Let me be clear: I am not saying we should ignore facts. We need facts. What I am saying is that when facts become the Fact-Moloch, we lose the capacity for assimilating facts into a wholistic account of reality as determine by the Transcendent wisdom of God. The results of this loss are evident in our society today: Each of us adopting the facts we are predisposed to adopt, editing reality so that it is made up of the facts we want, making no attempt to hold in tension facts that challenge ours, and so falling into the trap of either/or thinking. This is why we retreat into our much-commented upon echo chambers of information, lobbing facts at one another, wondering why the others can't see the facts. Inevitably, this results in a diminished capacity for wisdom, for holding facts in tension, for assimilating information into a larger reality.

Now, an encouragement to the church and to pastors leading the church in these uncertain times: We are called to have no other gods but YHWH. This proscription must include the Fact-Moloch. I fear that the church has lost our ability to proclaim the wisdom of God because we have worshipped the Fact-Moloch and have been conformed to the world’s pattern of either/or thinking, and so retreated into our Christian-politico-sociological echo chambers.
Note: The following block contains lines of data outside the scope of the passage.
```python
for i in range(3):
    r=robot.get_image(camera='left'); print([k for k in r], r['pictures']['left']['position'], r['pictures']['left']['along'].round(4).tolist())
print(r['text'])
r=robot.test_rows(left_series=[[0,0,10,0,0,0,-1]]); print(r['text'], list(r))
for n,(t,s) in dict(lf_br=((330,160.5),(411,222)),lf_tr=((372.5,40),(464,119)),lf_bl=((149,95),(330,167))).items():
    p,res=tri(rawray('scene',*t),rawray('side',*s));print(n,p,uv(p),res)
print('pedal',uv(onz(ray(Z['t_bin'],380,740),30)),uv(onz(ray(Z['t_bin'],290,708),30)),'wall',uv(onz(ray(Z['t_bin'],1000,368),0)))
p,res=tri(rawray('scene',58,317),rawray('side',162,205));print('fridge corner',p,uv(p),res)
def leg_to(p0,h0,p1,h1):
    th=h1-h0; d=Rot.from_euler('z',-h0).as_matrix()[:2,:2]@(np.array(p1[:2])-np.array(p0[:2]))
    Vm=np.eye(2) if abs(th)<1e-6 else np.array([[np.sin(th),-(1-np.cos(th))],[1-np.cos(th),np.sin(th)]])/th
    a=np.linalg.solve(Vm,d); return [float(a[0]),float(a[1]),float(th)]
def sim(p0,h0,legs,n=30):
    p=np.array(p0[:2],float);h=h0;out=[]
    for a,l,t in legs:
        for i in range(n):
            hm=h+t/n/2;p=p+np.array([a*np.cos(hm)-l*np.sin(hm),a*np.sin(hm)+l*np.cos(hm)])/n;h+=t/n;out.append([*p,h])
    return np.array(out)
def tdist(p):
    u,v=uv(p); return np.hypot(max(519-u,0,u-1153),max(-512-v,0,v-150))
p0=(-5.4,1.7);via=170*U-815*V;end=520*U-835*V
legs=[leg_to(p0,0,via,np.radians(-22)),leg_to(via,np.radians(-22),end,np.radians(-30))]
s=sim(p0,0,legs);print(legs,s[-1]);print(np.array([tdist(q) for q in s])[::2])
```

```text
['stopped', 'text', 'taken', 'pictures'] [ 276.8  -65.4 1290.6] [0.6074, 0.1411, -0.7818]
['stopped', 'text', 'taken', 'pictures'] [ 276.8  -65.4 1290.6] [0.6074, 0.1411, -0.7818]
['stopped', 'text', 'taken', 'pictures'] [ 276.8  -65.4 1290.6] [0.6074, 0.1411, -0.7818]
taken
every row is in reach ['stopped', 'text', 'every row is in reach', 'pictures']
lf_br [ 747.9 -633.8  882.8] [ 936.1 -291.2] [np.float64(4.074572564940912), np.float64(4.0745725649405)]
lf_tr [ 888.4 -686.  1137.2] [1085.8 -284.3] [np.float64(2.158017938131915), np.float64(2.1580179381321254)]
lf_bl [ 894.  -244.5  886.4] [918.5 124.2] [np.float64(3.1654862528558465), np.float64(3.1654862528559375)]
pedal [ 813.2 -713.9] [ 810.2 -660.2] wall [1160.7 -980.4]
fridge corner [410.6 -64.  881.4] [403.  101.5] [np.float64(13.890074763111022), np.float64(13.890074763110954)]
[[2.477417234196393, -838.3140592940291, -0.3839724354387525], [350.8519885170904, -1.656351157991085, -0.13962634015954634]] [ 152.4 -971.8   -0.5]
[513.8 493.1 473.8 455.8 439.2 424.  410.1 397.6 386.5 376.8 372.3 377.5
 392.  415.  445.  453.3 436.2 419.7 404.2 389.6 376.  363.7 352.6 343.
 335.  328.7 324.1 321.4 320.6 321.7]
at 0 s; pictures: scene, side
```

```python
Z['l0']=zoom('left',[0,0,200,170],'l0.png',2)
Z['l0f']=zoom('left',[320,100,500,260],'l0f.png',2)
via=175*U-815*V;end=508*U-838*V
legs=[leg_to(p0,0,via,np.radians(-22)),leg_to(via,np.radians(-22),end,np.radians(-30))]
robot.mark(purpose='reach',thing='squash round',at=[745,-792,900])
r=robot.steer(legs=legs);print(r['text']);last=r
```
Meanwhile, the world is desperate for wisdom. Where else will they hear it if not from us? As we navigate these challenging days, let us pray that God reveals to His Church how we have been captured by the loss of wisdom that dominates our society. And let us pray that He would use this time of disruption to free His church from the either/or mentality of the world that creates division and confusion, and call us to regain our place as a people who can offer Divine wisdom to an either/or world.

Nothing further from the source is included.